Une fois n'est pas coutume, je publie deux critiques afin de vous laisser observer l'évolution de mon « regard » sur le film, l'une rédigée en 2012 et la seconde en 2020.
Première critique (8/10) :
Cinquième film de Claude Lelouch et probablement son meilleur, « Un homme et une femme » étonne encore aujourd'hui. Avec un style évoquant la Nouvelle Vague dans ce qu'elle avait de meilleur, le réalisateur transforme un récit terriblement banal en poignante histoire d'amour, que ce soit par l'habileté de sa construction ou l'infinie subtilité de ses comédiens. L'œuvre évite en effet brillamment la répétition pour permettre aux deux héros de s'épanouir sur la durée, chaque phrase, chaque mot semblant avoir été réfléchi pour sonner le plus justement possible.

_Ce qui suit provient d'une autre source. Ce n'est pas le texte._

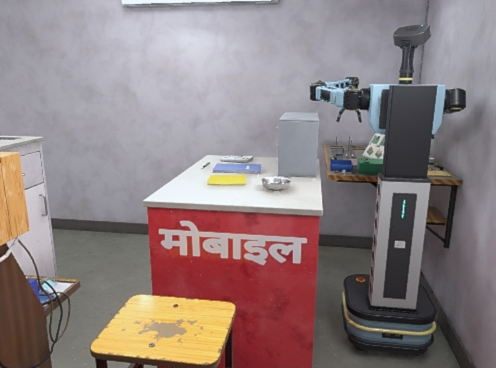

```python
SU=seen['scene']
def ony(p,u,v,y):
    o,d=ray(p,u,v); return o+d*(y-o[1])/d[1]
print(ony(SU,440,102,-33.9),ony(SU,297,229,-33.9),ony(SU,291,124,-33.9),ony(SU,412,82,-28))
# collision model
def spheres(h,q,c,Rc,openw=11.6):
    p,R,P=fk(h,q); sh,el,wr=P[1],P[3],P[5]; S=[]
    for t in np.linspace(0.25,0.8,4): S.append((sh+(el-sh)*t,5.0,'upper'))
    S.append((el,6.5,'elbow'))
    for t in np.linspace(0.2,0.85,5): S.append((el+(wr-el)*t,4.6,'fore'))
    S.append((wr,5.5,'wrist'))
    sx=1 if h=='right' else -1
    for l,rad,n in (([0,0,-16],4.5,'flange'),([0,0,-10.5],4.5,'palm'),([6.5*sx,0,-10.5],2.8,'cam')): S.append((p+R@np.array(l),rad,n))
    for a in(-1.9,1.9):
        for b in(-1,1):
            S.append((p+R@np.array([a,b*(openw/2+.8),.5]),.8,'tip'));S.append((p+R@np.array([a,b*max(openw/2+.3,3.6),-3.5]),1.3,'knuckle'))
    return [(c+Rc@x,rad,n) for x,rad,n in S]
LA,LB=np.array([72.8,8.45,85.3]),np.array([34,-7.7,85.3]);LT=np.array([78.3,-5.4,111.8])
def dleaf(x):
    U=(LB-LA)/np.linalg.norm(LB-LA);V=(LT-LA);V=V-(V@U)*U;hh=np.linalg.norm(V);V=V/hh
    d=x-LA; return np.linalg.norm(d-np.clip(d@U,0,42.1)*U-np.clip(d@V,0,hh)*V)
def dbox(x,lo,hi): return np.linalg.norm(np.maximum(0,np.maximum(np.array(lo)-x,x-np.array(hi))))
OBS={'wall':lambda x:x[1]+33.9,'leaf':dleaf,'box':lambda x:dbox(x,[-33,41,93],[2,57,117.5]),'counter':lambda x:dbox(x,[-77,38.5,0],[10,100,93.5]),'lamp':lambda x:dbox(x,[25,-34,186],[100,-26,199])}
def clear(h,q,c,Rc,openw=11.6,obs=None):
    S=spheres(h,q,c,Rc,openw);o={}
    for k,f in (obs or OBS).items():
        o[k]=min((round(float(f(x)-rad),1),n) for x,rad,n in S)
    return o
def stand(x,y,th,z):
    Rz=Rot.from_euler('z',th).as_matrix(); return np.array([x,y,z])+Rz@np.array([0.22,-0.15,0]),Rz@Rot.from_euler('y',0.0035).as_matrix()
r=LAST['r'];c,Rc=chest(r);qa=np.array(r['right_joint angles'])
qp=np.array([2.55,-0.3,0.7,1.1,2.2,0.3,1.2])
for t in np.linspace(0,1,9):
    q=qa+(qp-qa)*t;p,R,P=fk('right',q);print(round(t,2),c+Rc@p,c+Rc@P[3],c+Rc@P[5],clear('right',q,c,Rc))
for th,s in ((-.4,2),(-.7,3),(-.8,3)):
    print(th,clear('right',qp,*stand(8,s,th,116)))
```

Non pas que Jean-Louis et Anne se disent des choses extraordinaires, mais on y croit, souvent émus par la tournure que chaque scène peut prendre, Lelouch prenant soin par ailleurs d'évoquer efficacement le passé de chacun pour expliquer leurs réactions. Ce n'est pourtant jamais lourd, le subtil jeu entre couleurs et noir et blanc, l'audace de nombreux plans et la musique aussi entraînante qu'impossible à oublier maintenant toujours l'oeuvre à un niveau élevé. Au final, c'est un film à la fois sophistiqué et très simple, qui en dit beaucoup sur l'amour dans ce qu'il a de plus beau, de plus pur, mais aussi sur ses aléas, ses maux... Une magnifique expérience doublée d'une jolie réflexion sur le cinéma : Jean-Louis et Anouk, un homme et une femme que nous ne sommes pas près d'oublier...
Seconde critique (7/10) :
Vu il y a huit ans, je gardais un souvenir ému de ce standard parmi les standards du cinéma français, dont le revisionnage s'est avéré un peu moins probant, tout en restant souvent touchant. On trouve déjà ce côté légèrement prétentieux de Claude Lelouch, persuadé du talent exceptionnel de son écriture et de sa mise en scène. Cela amène quelques scènes un peu longuettes, le récit manquant parfois de densité, l'utilisation intempestive de la musique à la moindre occasion mettant à mal l'intimité voulue par le réalisateur. Il n'est toutefois pas interdit d'être sensible à tous ces trémolos signés Pierre Barouh, certes assez neuneus mais toutefois bien jolis si l'on en accepte la teneur.
C'est le genre de films sur lequel à peu près tout a déjà été écrit, je ne vais donc pas vous apprendre qu'il s'agit aussi bien d'une histoire d'amour qu'une réflexion sur la difficulté de se reconstruire (surtout sentimentalement) après
la perte de l'être aimé.
Quelques belles scènes, des échanges parfois touchants (je pense à celui sur le « sérieux » du cinéma, mais pas seulement), une chouette évocation des courses automobiles de l'époque ou encore cette poignée de
« voix off » exprimant les pensées de
Jean-Louis Trintignant (excellent, auquel la douceur d'Anouk Aimée répond avec beaucoup de sensibilité) et sa « stratégie » de séduction étant de très jolis moments.
Enfin, à défaut de leur trouver une réelle « logique », cette alternance d'images
couleur - noir et blanc - sépia
donne à l'œuvre une dimension intemporelle, la narration légèrement déconstruite permettant une balade souvent délicate. Le charme d'une époque, que certains trouveront désuet, mais à l'image de cette ultime scène mythique sur le quai de gare, il y a un vent d'éternité soufflant sur cette œuvre justifiant, en partie, son statut si particulier pour les amateurs de septième art.